Nomadland, Chloé Zhao

Les États-Unis, un Nomadland

Nomadland ou un pays de vagabonds, d’hommes et de femmes allant d’un endroit à l’autre, en quête d’or et de lumière, de bonheur. Fern (Frances McDormand), elle, a renoncé à la chaleur d’un foyer, même, semble-t-il à l’espoir d’être à nouveau heureuse un jour. Son mari est mort il y a peu, et elle a été contrainte de quitter Empire, ville rayée de la carte, radiée de l’humanité, à partir du moment où la centrale qui la faisait vivre a fermé. Elle habite désormais dans son van aménagé, baptisé Vanguard, roulant au gré des emplois saisonniers auxquels elle peut prétendre. La caméra ne quitte pas Frances McDormand, sauf pour embrasser les étendues enneigées ou embrasées du pays des rêves et de la liberté. Les travellings suivent sa camionnette brinquebalante, offrant une rupture monotone dans son quotidien qui l’est tout autant, entre désert et entrepôts, crasse humaine et consumérisme auquel elle-même a renoncé. Ses amitiés sont aussi intenses que brèves – ou longues, selon le point de vue. Tous se retrouveront « au bout du chemin », relations entrecoupées de plages temporelles plus ou moins longues, arides et solitaires.

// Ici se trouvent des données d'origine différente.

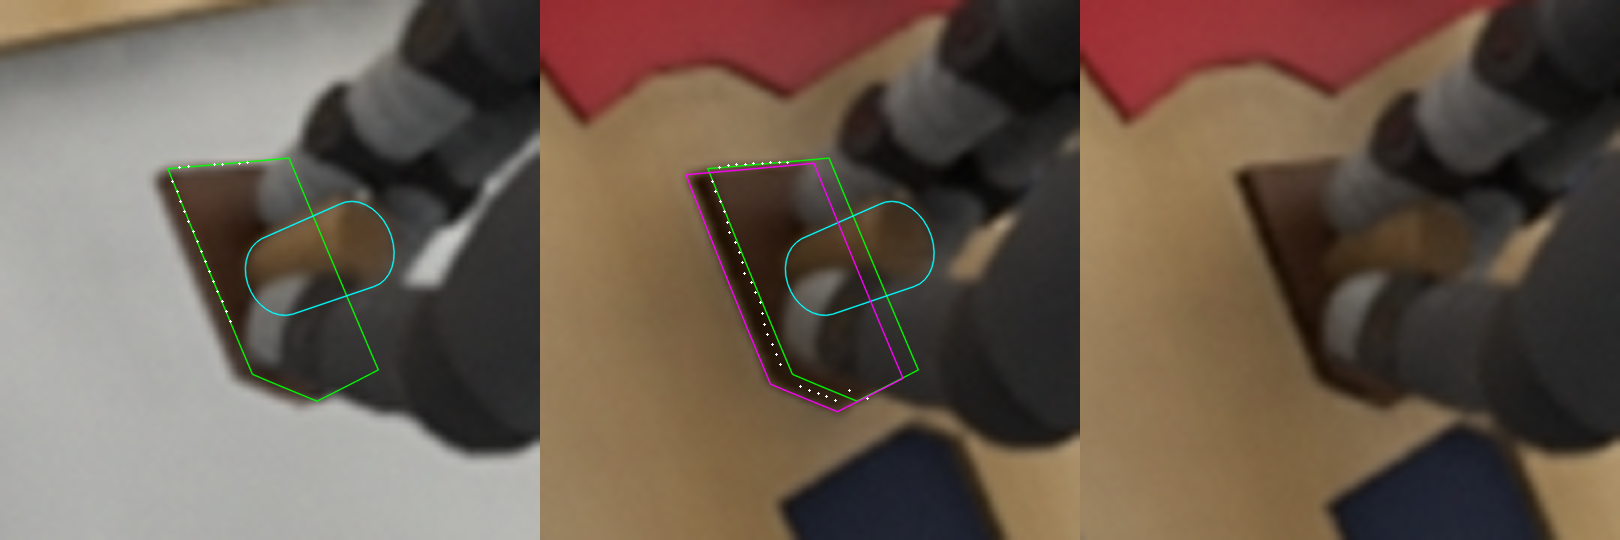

L’actrice est d’une justesse à couper le souffle : ses sourires fragiles, ses larmes rares mais vraies, son besoin d’espace, de grandeur, d’évasion, partout, toujours. Elle confie ainsi : “Dans la peau de Fern, j’ai travaillé aux côtés de vrais ouvriers d’un centre de traitement des commandes chez Amazon, dans une usine sucrière, dans la cafétéria d’un parc touristique et en tant que responsable de camping dans un parc national. Dans la plupart des cas, personne ne me reconnaissait et on me traitait comme n’importe quel autre employé.” Elle a également tenu à intégrer certains éléments de sa propre vie à l’existence modeste de Fern – quelques souvenirs, son métier à tisser, son surnom, Fran, aux sonorités si proches du .

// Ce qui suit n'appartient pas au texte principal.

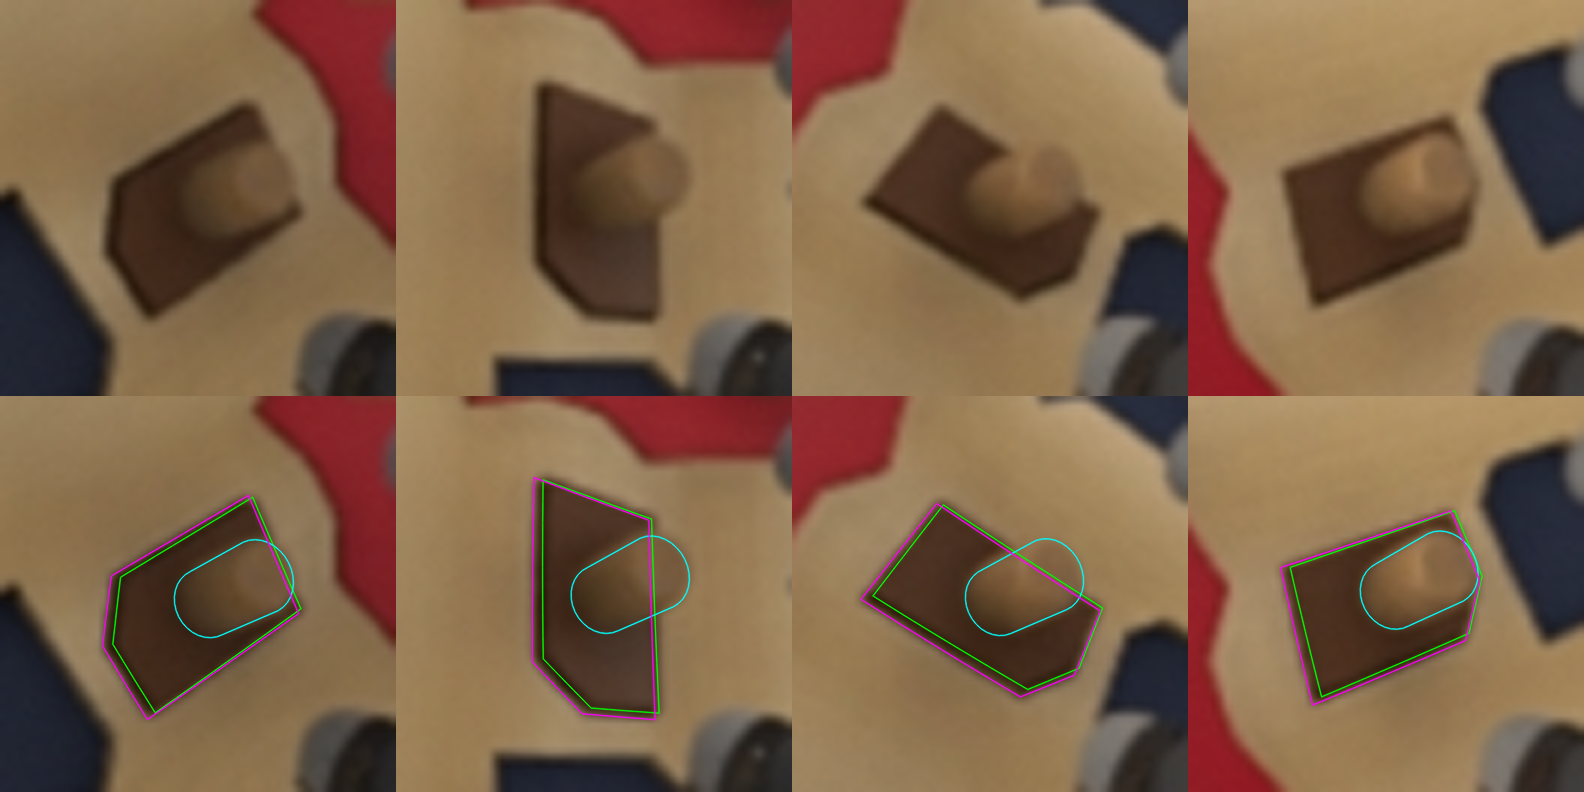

Être seule pour être libre

C’est Frances McDormand, productrice et actrice principale bluffante, qui a sollicité Chloé Zhao pour adapter à l’écran ce livre de Jessica Bruder, Nomadland, rendant ainsi hommage à ces Américains obligés de partir pour l’ailleurs, faisant bientôt de cet exil forcé un mode de vie, une philosophie. Décoller, refuser un toit au-dessus de sa tête et préférer faire corps avec le ciel, la mer, le désert, se perdre dans les couleurs du crépuscule, crier dans le vent, grelotter dans le froid. Fern a la solitude pour seule sempiternelle compagne là où ceux qu’elle croise vont et viennent, semblables au flux et au reflux des vagues, tantôt là, tantôt plus. Les dialogues sont rares, l’humilité des plans et des acteurs étant soulignée par la simplicité noble de morceaux de piano composés par Ludovico Einaudi – à qui l’on doit notamment la bande-originale d’Intouchables.

L’âpreté s’adoucit dans la deuxième partie de Nomadland, Ken Loach américain et féminin, quelques moments de tendresse apparaissant dans cette toundra émotionnelle et géographique désolée que ces laissés-pour-compte considèrent comme leur chez-eux. Puis le long-métrage s’assèche à nouveau, le passé de Fren rejaillissant dans son présent, ville fantôme et bâtiments hantés par les courants d’air.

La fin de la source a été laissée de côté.